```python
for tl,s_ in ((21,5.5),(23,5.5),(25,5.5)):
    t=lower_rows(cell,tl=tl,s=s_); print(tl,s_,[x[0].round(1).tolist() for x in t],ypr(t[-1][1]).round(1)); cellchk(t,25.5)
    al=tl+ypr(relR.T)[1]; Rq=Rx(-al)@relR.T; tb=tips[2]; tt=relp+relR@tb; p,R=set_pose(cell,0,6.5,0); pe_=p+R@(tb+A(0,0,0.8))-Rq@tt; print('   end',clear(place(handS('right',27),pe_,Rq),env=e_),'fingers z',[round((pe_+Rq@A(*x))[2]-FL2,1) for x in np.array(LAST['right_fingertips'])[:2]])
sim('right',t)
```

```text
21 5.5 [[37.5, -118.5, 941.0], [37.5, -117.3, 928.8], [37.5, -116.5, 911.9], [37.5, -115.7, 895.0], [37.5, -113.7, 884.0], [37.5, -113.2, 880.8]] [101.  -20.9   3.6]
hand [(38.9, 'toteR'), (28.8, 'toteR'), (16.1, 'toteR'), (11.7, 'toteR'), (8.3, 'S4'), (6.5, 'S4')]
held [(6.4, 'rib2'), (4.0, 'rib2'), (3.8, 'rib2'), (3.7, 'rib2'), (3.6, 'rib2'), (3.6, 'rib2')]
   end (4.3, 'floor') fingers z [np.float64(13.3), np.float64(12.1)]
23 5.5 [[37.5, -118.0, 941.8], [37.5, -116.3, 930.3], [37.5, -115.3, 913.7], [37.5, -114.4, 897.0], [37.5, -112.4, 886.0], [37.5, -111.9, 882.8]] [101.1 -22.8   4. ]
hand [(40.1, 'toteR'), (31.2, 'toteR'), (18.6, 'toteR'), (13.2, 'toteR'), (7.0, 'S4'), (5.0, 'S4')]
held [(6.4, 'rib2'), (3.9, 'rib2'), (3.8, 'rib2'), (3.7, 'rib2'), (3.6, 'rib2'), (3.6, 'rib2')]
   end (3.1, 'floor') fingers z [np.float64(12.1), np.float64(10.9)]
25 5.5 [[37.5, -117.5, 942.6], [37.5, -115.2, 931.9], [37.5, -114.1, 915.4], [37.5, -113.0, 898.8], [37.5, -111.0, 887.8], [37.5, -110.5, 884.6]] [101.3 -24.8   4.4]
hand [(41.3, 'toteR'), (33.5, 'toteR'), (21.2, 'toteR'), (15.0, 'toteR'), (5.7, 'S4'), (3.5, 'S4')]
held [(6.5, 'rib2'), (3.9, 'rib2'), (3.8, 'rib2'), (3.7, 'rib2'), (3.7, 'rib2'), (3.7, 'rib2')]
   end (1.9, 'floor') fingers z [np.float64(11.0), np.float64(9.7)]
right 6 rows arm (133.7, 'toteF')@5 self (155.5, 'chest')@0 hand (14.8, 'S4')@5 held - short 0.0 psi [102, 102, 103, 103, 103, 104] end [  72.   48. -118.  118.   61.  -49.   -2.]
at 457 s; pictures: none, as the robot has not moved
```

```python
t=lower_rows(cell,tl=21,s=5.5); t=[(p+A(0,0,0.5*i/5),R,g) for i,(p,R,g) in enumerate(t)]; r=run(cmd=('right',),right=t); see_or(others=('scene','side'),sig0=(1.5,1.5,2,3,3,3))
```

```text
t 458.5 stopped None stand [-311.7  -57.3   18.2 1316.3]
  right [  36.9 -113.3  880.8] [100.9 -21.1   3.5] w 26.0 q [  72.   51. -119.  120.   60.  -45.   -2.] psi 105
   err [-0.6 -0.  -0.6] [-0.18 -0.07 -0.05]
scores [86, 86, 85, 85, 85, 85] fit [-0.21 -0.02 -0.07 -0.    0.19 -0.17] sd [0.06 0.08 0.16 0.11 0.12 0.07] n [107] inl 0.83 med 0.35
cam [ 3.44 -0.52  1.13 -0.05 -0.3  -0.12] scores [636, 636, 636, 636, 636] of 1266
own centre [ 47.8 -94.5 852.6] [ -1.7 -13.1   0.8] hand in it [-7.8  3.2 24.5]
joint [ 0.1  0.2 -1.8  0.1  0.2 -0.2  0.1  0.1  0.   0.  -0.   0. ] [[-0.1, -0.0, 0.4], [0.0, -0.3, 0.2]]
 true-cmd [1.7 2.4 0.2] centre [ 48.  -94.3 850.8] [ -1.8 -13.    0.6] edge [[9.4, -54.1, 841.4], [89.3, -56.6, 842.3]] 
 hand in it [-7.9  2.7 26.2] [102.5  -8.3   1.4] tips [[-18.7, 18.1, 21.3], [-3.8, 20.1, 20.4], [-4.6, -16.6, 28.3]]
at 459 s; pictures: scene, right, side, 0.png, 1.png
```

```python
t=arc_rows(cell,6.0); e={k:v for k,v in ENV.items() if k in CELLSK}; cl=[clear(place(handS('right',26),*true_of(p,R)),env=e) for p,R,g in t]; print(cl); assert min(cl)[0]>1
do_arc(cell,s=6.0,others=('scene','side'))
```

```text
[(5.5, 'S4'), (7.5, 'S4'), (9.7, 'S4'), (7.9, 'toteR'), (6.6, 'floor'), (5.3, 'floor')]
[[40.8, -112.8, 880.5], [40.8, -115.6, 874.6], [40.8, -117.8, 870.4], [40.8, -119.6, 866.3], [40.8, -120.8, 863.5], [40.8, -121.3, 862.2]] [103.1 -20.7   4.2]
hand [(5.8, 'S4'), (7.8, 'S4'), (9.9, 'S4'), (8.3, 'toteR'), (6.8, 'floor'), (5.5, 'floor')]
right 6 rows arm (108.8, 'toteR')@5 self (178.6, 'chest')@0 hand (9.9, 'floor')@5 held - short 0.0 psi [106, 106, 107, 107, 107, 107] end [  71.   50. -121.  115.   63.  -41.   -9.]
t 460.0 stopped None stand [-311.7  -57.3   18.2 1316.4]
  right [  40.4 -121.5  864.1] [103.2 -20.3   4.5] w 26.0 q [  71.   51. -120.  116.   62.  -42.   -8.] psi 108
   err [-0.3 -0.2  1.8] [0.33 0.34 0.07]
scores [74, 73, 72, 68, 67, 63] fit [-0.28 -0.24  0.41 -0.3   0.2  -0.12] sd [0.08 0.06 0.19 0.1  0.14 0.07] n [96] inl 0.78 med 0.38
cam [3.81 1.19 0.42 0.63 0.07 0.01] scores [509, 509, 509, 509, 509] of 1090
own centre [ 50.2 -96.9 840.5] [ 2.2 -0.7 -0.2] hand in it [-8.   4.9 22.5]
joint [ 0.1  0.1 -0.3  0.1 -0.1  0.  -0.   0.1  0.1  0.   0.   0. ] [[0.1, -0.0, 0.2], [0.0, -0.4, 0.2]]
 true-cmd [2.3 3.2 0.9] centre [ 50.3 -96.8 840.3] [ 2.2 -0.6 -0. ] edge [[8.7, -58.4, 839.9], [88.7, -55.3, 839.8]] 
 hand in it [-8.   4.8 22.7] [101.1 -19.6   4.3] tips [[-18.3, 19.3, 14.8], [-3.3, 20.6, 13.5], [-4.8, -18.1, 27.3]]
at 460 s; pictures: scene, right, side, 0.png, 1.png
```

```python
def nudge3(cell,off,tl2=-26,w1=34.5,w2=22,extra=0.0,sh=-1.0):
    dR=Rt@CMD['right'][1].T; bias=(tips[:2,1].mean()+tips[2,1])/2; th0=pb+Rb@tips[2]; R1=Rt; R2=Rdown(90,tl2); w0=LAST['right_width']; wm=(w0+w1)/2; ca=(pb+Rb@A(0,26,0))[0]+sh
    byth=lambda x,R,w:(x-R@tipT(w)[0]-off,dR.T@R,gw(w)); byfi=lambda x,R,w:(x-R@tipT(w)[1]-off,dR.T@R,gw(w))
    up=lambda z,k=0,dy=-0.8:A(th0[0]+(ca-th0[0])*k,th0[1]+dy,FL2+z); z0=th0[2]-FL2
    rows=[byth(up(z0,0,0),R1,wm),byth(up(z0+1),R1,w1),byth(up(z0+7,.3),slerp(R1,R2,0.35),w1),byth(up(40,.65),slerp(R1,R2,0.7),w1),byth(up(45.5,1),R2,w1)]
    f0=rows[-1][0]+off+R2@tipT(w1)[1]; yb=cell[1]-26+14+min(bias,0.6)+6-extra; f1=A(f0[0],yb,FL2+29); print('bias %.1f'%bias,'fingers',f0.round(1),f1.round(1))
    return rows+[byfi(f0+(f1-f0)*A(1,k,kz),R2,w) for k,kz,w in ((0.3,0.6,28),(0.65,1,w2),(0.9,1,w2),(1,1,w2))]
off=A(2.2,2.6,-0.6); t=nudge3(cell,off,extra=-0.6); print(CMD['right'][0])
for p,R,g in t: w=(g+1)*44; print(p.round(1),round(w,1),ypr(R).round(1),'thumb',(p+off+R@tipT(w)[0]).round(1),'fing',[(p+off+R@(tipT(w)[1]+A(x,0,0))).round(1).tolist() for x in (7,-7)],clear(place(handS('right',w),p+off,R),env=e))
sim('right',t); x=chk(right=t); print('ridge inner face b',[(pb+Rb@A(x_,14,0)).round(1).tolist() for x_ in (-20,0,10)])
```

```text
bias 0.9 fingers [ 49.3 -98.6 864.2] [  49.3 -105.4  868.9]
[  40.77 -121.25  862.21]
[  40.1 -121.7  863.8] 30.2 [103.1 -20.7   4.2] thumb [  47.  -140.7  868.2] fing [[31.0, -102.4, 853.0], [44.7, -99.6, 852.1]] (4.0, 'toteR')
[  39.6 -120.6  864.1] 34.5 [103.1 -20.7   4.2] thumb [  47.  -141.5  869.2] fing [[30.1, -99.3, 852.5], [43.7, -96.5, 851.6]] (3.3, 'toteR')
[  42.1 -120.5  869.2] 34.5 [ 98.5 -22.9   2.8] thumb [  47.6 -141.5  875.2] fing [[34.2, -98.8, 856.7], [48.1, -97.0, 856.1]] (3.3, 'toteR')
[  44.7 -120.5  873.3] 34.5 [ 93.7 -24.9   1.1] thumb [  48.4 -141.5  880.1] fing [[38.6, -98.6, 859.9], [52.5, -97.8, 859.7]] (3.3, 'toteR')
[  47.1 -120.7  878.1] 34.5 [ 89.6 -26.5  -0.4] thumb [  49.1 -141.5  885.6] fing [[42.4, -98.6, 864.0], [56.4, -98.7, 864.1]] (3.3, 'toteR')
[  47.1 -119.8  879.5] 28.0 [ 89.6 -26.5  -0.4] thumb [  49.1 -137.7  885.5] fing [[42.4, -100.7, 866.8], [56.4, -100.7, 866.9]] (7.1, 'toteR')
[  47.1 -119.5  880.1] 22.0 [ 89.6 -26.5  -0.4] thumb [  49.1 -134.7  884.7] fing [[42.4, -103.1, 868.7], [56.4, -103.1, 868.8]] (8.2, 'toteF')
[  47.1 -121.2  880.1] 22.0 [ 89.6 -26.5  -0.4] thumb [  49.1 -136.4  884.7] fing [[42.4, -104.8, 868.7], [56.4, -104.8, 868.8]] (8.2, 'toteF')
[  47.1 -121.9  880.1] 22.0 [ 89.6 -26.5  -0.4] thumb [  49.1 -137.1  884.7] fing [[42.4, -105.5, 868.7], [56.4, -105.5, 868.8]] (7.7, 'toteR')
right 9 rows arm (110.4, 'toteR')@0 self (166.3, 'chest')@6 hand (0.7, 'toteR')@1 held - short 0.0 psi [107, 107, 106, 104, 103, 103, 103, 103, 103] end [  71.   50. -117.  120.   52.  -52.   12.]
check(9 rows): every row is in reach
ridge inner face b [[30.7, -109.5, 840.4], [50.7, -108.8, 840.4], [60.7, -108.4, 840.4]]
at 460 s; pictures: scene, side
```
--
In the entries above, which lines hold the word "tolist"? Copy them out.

    t=lower_rows(cell,tl=tl,s=s_); print(tl,s_,[x[0].round(1).tolist() for x in t],ypr(t[-1][1]).round(1)); cellchk(t,25.5)
for p,R,g in t: w=(g+1)*44; print(p.round(1),round(w,1),ypr(R).round(1),'thumb',(p+off+R@tipT(w)[0]).round(1),'fing',[(p+off+R@(tipT(w)[1]+A(x,0,0))).round(1).tolist() for x in (7,-7)],clear(place(handS('right',w),p+off,R),env=e))
sim('right',t); x=chk(right=t); print('ridge inner face b',[(pb+Rb@A(x_,14,0)).round(1).tolist() for x_ in (-20,0,10)])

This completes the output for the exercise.